October 23, 2007

Election Day 2007: Walk It By Yourself


On the morning of the election, we walked across the street to the International School, the polling place for our district—First Ward, District 2. Just as we reached the steps on Terpsichore, who should enter the school before us but the two hoarders from down Magazine. Check it out, I remarked to Kim.

The only other time I’d been to the school--I believe it was one evening in the first few weeks after my arrival in town-- we’d wandered by and noticed a public event taking place in the ground floor cafeteria. Chris Rose sat on a dais with an interviewer next to him and a nice crowd of 50 or 60 people. Newly returned, I knew only a little about him, though Kim filled me in as we listened. That night he was charming, self-deprecating, funny, all the things that make up his known persona. Yet, there was a palpable commonality between his mindset, the vulnerabilities he expressed, and the mindset of those listening. Survival-ism, the ridiculousness of loving New Orleans, doubt—these were in the air and in Rose’s jokes.

It’s weird now to read articles about publishing deals, Oprah, K-Ville, and Lord & Taylor. Just sayin’.

Anyway, the cafeteria. The hoarder walked up to the registration table and immediately began a conversation with an older black lady who may have had her teeth out. I believe she told him that her mother had passed, and he said he was sorry to hear that. Then he moved on to a white, TV anchor-looking gentleman who asked him for his name and ID. After the hoarder gave his name (an Italian sounding name, which he punctuated by saying, “Italian”), the anchor spelled it out again so that the man next to him could write it down.

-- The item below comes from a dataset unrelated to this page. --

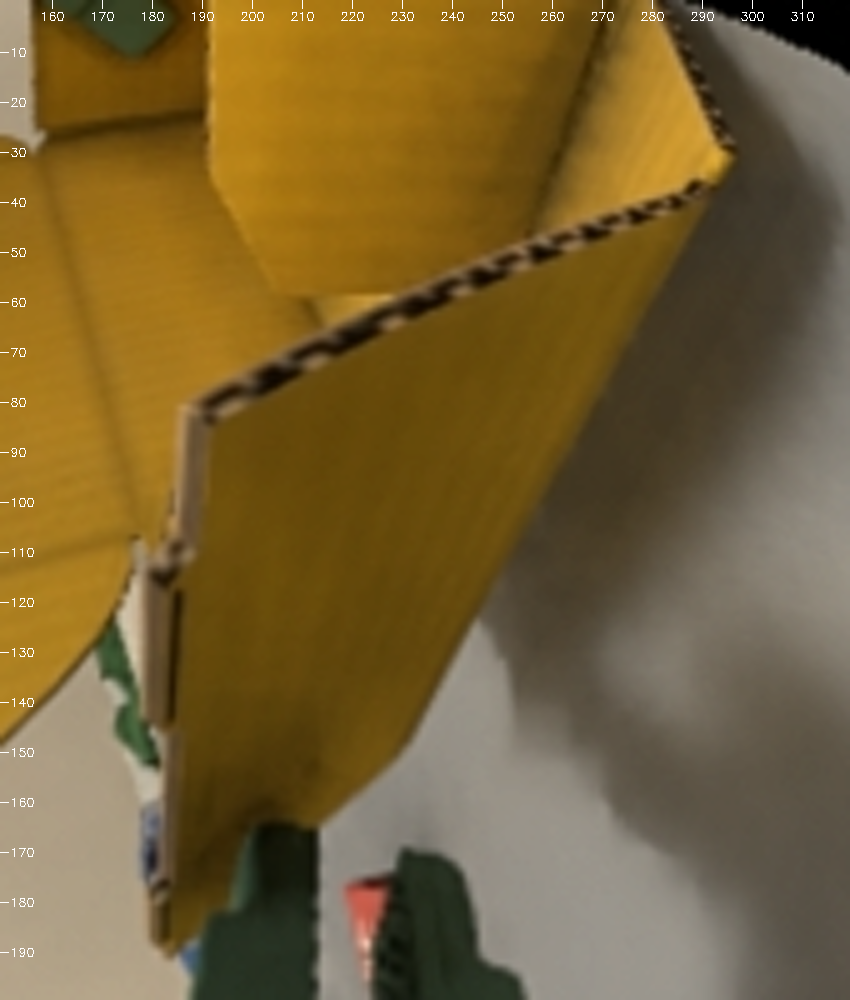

Huh, I thought. The hoarder’s actually a pretty normal-sounding dude. The anchor, though, was less than normal, his manner cloudy, like perhaps he wasn’t all there, just smiling and slow. He waved the hoarder over to the booth closest to us, where an older black gentleman closed the curtain behind the hoarder, leaving only the dirty blue pants visible to the rest of us. It was then that I noticed that the lady hoarder had abstained from voting, and that she was about the same age as the man, and thus not his mother.

Kim and I went through the same steps as the hoarder, although when we first approached the registration table, the black ladies said, “Ooh, look at y’all, got your voter cards,” which we held in our hands, eager beaver lil' democrats that we are. We laughed.

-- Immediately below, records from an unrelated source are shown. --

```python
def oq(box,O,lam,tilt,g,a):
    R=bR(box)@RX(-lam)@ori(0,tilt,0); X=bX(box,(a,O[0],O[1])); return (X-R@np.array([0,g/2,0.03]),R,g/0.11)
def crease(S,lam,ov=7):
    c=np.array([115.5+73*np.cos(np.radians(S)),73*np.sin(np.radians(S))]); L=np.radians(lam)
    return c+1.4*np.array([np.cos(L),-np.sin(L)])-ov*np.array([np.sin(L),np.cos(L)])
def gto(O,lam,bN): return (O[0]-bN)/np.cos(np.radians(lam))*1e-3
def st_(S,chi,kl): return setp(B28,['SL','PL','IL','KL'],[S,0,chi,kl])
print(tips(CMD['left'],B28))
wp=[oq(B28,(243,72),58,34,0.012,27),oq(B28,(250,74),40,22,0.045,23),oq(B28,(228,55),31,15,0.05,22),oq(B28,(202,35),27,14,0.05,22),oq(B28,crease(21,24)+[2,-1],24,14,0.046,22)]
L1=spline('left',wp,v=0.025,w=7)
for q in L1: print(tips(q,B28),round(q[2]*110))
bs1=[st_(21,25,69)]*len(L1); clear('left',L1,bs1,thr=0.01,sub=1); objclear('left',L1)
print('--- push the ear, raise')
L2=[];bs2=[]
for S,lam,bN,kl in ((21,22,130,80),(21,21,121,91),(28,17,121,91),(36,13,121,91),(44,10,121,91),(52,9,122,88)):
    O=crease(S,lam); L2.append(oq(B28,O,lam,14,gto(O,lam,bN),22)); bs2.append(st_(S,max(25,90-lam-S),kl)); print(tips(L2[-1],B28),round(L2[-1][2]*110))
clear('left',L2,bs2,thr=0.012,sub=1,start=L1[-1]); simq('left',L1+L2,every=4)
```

The anchor found my name and started to spell it out, and I became sure that he was slow, only dressed up for the part and put at this table to give him something to do. He did fine at reading out my name and told me, and then Kim, to wait outside the booth in which the hoarder now voted.

“You ok in there, sir?” the black gentleman called through the curtain to the hoarder. “Three minute time limit.”

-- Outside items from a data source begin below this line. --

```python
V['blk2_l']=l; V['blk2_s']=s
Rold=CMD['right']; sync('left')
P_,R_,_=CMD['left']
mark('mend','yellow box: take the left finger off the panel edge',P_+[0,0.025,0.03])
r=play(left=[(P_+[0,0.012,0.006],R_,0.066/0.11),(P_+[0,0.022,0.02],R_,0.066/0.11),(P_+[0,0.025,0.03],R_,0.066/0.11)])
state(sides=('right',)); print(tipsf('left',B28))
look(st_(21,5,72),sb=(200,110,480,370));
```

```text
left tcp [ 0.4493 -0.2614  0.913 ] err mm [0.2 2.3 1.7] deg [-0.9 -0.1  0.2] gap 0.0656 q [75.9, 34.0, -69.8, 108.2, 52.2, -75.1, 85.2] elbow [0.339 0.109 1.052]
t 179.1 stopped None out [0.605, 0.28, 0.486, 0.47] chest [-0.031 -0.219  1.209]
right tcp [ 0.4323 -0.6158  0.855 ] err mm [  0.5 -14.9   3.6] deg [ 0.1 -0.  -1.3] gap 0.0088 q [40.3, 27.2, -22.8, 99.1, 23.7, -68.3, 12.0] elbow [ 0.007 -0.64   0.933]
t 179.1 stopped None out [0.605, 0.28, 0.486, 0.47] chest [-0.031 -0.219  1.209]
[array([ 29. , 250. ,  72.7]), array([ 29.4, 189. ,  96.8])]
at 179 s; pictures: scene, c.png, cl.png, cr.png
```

“Be right out,” the hoarder said. A few moments later, we heard the tinkle of electronic bells and out he came. I stepped into his place.

The ballot was laid out on a large square of what felt like vinyl. Each of the names on each of the lists had squares next to them, and when you touched a square, it lit up green. The point was to go through each list of candidates for the various offices, along with the 4 amendment referendums, then to hit a final button to cast your votes.

Once I perused the different lists, I scolded myself for not knowing more about the offices and candidates. Further harsh thoughts shot forth at the realization that no write-in was possible, dashing my hope to vote for Kim for governor. I voted for women, for men with funny nicknames, against known incumbents, and ‘yes’ to the referendums, with the exception of the last one, something about consigned jewelry being tax exempt. Fuck that, I thought.

And I voted for Boasso for governor. I thought maybe he could get to a run-off, though there was no way he could win. Here I am, I thought, ambivalent like so many Louisianans in this time of great challenge and a leadership drought, shrugging my shoulders at the ballot. My choices: a big ol’ Democrat-turned-Republican-turned-Democrat who seemed like a nice guy who no one in the nation would take seriously but who hailed from the devastated St. Bernard Parish; and an extremist Catholic with a dazzling education, an odd and unique position on race, and barely a word in his programs about the recovery of New Orleans, a grotesque suburb of which he represents with strong conservatism in the US House.

I ended up taking the big ol’ guy just to stretch things out, in the hope that Jindal would have to say something in a run-off. Yes, 2007 in Louisiana: the previous sentence was my mindset at the ballot box.

After I hit the final button and exited the booth, Kim entered and I walked back past the registration table. One of the ladies was directing someone, saying, “To the right, to the right.” I smiled and said, “To the left, to the left,” and then everyone laughed and another woman mentioned the Cupid Shuffle. A conversation on the Cupid Shuffle continued as I sat in an office chair near the door and waited for Kim to exit the polls.